It starts this way: I possess certain information that I
wish to pass along to those who never experienced the blessings of military service.
It can be a hoot at times. Not so much so at others. But one learns things.
What I plan to divulge is this: There used to be, when I
served my country, an approved military method of treating an infestation of
crabs in the pubic area. It specified that one first shave half of said pubic
area, leaving the other half bare.
Now we come to the useful part. I’m not sure this is still doctrine.
I don’t think the U.S. Navy is as manly as it used to be. Anyway, having shaved
half the infested area, one then applies cigarette-lighter fluid to the other half
and sets it afire. The terrified crabs flee into the shaved area whereupon the
subject stabs them to death with a sharp icepick. There, call me a whistle-blower if you wish.
You might ask, “ What’s the point? Okay keep up.
Fast-forward to modern times. This is exactly the method that
many cities use in writing their zoning regulations. And the writers wonder why
there is such screaming during the application of those regulations.
It extends to the state regulation writers as well. And the
feds have fully-automatic icepicks that can deliver 60 strikes a minute. Have
you ever read the U.S. Tax Code? It’s harder to read than some zoning codes. I
once read the instructions for taking out money from your IRA. If I remember
correctly, it was twelve pages of tiny-font gibberish.

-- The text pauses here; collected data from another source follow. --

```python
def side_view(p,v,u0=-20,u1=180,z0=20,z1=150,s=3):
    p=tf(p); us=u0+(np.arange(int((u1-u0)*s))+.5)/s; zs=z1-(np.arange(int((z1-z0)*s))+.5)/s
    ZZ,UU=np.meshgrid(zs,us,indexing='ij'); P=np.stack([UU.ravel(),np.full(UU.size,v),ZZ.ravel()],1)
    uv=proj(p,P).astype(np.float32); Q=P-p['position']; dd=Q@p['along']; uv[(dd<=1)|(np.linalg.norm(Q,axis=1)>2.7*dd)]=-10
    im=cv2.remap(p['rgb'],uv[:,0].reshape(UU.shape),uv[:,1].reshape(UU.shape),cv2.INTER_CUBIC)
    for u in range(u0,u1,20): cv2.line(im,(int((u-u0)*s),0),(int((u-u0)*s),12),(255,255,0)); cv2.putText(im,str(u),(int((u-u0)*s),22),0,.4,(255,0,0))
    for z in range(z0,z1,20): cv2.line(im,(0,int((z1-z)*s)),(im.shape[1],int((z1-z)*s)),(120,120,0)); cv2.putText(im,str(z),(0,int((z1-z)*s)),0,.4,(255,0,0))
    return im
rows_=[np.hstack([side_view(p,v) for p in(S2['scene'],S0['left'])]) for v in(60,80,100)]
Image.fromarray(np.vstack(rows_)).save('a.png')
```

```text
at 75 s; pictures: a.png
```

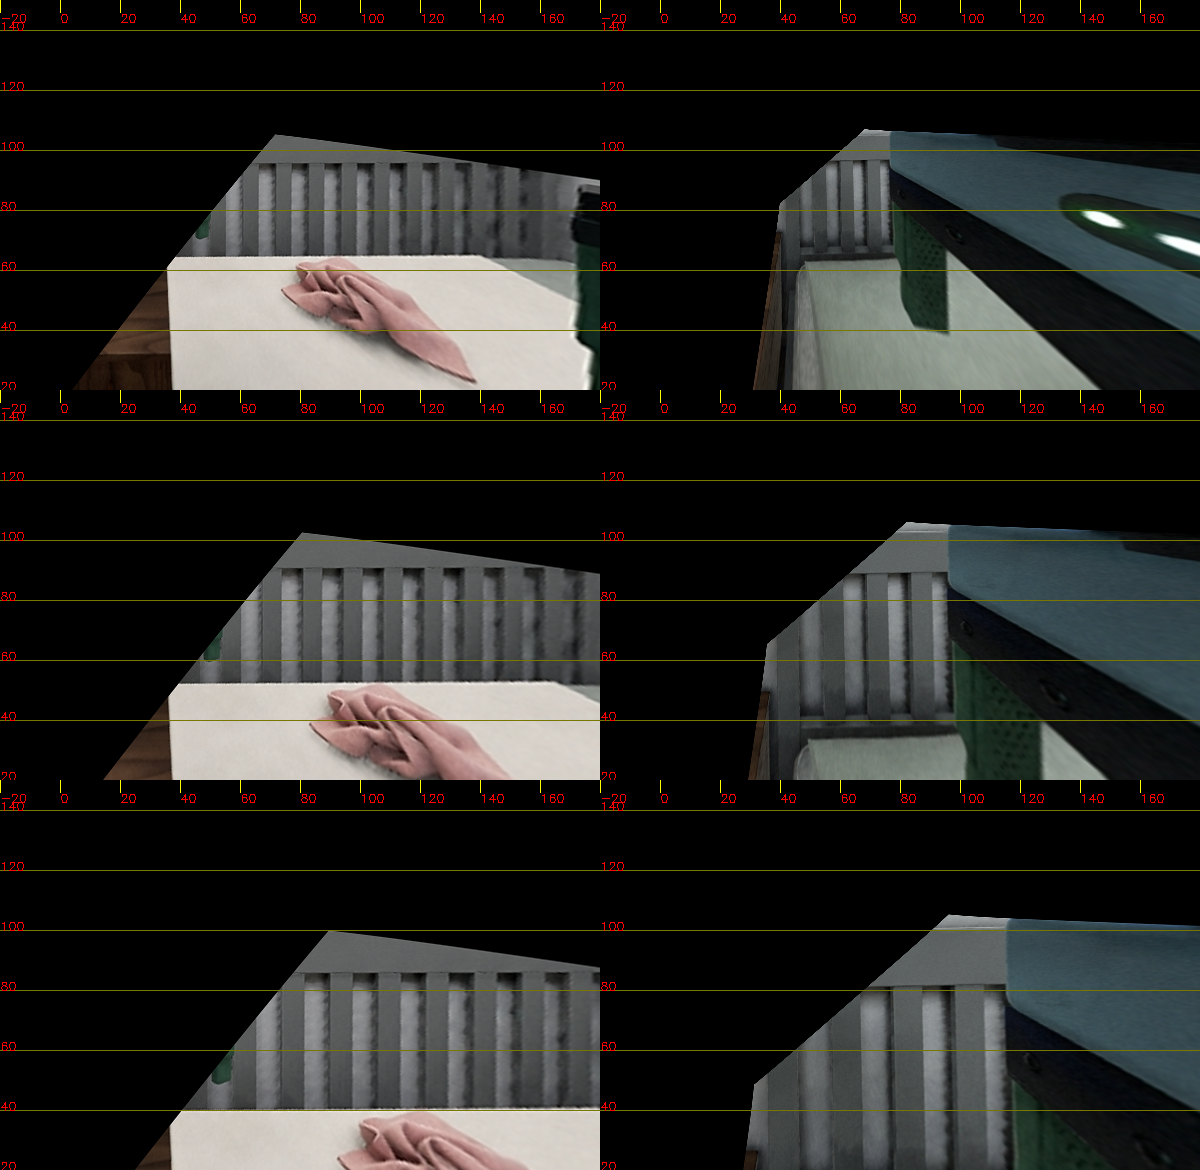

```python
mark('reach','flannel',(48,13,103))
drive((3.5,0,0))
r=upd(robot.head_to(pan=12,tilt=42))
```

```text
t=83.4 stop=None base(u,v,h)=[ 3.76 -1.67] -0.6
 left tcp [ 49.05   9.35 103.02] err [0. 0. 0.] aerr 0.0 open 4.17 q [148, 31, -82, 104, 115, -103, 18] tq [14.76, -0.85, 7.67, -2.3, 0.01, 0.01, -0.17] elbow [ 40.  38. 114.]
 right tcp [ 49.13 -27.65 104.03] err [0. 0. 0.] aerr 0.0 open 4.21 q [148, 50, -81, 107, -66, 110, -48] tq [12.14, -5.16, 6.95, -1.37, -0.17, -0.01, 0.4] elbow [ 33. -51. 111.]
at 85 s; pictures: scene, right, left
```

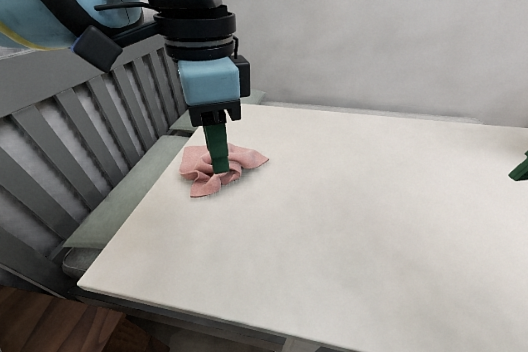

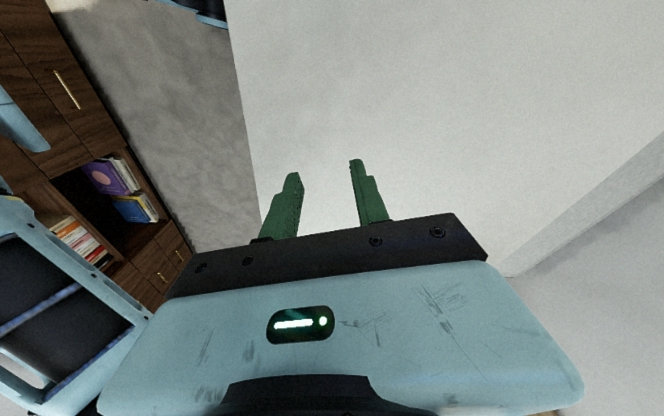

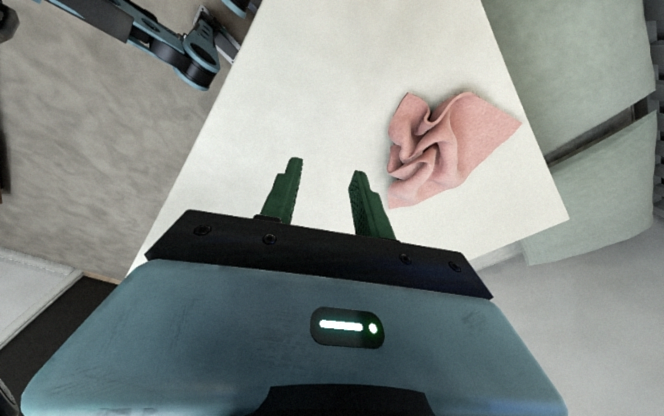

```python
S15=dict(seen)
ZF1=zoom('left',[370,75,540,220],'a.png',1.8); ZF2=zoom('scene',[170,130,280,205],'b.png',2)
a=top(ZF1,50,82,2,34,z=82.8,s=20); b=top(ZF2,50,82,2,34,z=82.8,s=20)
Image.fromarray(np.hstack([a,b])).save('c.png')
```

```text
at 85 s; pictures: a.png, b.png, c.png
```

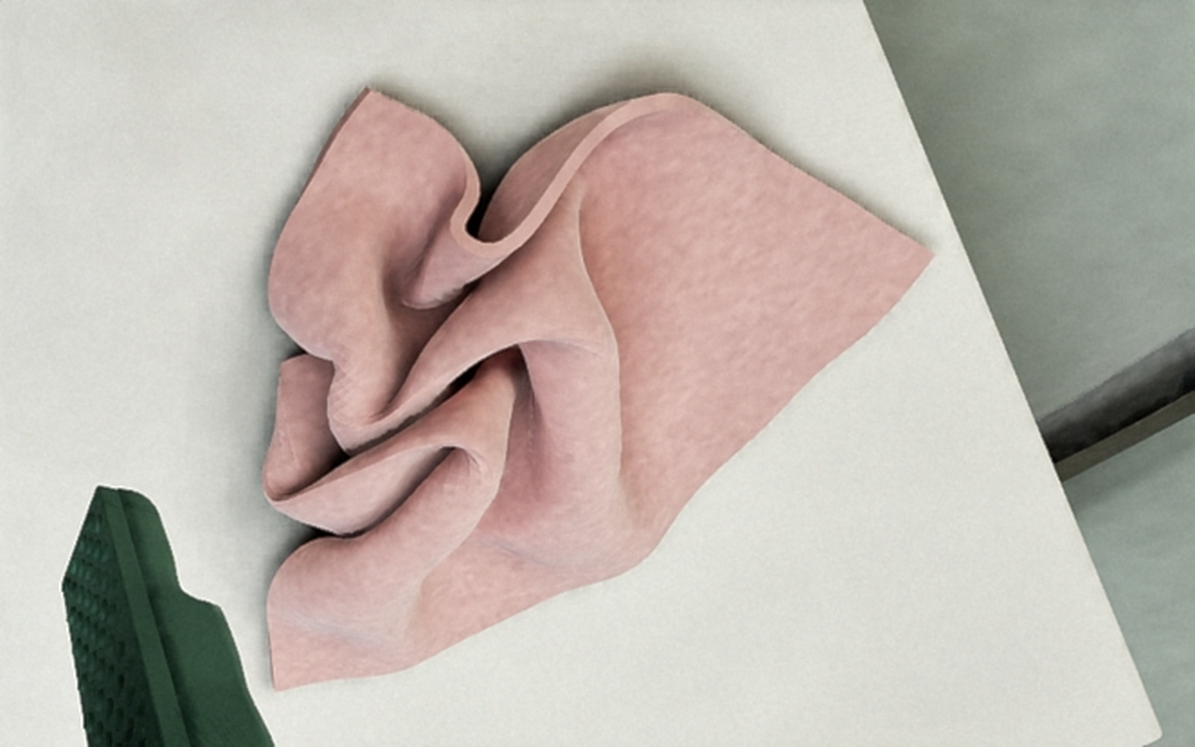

And there are zoning codes that take four paragraphs to tell
you where the front-yard setback line runs, an odd fact because front yard
setbacks are a bit anachronistic in today’s world. The problem in deciding
where they go stems from what to call the front of the house. See, there are
overhangs, cornices, foundation extension, front porches, bay windows, and oh,
my head is spinning.
And so we go. We no longer address problems with a “Hey
kids, let’s put on a show.” Now it’s “Hey kids, let’s complicate the hell out
of anything we can find.”
And we wonder why kids stare at their cell phones all day.